State
Persist data between script runs.
Overview
Sometimes your script needs to remember things between runs. Humrun provides a simple key-value store for this purpose.
Common use cases:
- Track the last item processed to avoid duplicates
- Store counters or aggregates
- Remember the previous value to detect changes
- Cache data that's expensive to fetch
Using state
Import the state object and use it like a dictionary:
from state import state
# Get a value (returns None if not set)
last_id = state.get("last_processed_id")
# Set a value
state["last_processed_id"] = "abc123"
Values are stored as strings. For complex data, use JSON:
import json
from state import state
# Store a dict
data = {"count": 42, "items": ["a", "b", "c"]}
state["my_data"] = json.dumps(data)
# Retrieve it
stored = state.get("my_data")
if stored:
data = json.loads(stored)
Example: Monitor a webpage for changes
import requests
import hashlib
import os
from state import state
URL = os.environ.get("URL", "https://example.com")
# Fetch the page
response = requests.get(URL)
content = response.content
current_hash = hashlib.md5(content).hexdigest()

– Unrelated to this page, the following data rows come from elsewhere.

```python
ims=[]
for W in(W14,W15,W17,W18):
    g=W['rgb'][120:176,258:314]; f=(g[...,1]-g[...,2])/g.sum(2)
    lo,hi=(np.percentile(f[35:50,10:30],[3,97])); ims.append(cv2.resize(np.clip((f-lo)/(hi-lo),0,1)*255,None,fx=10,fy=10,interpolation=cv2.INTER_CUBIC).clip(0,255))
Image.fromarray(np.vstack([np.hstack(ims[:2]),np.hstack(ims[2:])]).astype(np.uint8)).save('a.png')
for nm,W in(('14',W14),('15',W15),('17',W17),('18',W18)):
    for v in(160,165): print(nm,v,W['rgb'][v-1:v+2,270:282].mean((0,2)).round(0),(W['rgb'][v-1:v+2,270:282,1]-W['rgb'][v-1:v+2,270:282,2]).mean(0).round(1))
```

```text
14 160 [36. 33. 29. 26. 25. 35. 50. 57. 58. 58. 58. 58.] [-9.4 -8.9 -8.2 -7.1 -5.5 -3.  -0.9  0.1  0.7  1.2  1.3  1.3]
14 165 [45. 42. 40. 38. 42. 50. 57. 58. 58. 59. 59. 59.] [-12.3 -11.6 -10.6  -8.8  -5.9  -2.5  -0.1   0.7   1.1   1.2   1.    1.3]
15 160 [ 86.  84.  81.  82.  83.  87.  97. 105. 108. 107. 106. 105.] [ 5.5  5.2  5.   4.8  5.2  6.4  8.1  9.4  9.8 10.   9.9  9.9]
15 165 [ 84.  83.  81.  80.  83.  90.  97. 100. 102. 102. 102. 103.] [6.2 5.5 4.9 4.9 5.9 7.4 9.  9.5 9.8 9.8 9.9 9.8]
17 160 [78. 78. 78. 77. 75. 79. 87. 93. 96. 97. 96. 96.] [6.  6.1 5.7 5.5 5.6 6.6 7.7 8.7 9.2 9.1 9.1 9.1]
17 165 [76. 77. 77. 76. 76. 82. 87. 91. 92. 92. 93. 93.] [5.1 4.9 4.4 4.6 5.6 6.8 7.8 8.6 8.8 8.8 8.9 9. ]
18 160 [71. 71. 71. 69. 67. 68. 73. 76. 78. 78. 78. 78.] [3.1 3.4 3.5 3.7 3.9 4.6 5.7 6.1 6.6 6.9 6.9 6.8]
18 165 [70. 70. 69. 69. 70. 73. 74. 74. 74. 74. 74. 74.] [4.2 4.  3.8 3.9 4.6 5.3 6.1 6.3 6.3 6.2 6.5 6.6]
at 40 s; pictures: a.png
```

print(f"Page hash: {current_hash}")
print(f"URL: {URL}")
# Compare with previous hash
last_hash = state.get("last_hash")
if last_hash and last_hash != current_hash:
print("PAGE CHANGED!")
elif last_hash:
print("No change detected")
else:
print("First run - storing initial hash")
state["last_hash"] = current_hash
Example: Track consecutive failures
import requests
import os
from state import state
API_URL = os.environ.get("API_URL", "https://api.example.com/health")
FAILURE_THRESHOLD = 3
try:
response = requests.get(API_URL, timeout=10)
status = response.status_code
print(f"Status: {status}")
if status == 200:
print("API is healthy!")
# Reset failure counter on success
if state.get("consecutive_failures", 0) > 0:
print("Recovered from previous failures")
state["consecutive_failures"] = 0
else:
print(f"Warning: Unexpected status code {status}")
except Exception as e:
# Track consecutive failures
failures = state.get("consecutive_failures", 0) + 1
state["consecutive_failures"] = failures
print(f"ERROR: API check failed - {e}")
print(f"Consecutive failures: {failures}")
if failures >= FAILURE_THRESHOLD:
print(f"ALERT: {failures} consecutive failures!")
raise
Example: Track price changes
import requests
import re
import os
from state import state
PRODUCT_URL = os.environ.get("PRODUCT_URL", "https://example.com/product")
# Fetch the product page
response = requests.get(
PRODUCT_URL,
headers={"User-Agent": "Mozilla/5.0"}
)
html = response.text
# Extract price (customize this regex for your target site)
price_pattern = r'\$([\d,]+\.\d{2})'
matches = re.findall(price_pattern, html)
if matches:
price = matches[0]
print(f"Current price: ${price}")
# Compare with previous price
last_price = state.get("last_price")
if last_price and last_price != price:
print(f"PRICE CHANGED: ${last_price} -> ${price}")
elif last_price:
print("Price unchanged")
else:
print("First run - storing initial price")
state["last_price"] = price
else:
print("Could not find price on page")
Limits
Total state size is limited to 64 KB per script. If your state exceeds this limit, the run will fail with an error.
Persistence
State is durable and persists across runs. It's stored separately from your script, so updating your script code doesn't affect stored state.
To clear state, either:
- Set keys to empty strings in your script
- Use the Clear state button in the dashboard
State is per-script
Each script has its own isolated state. Scripts cannot read or write each other's state.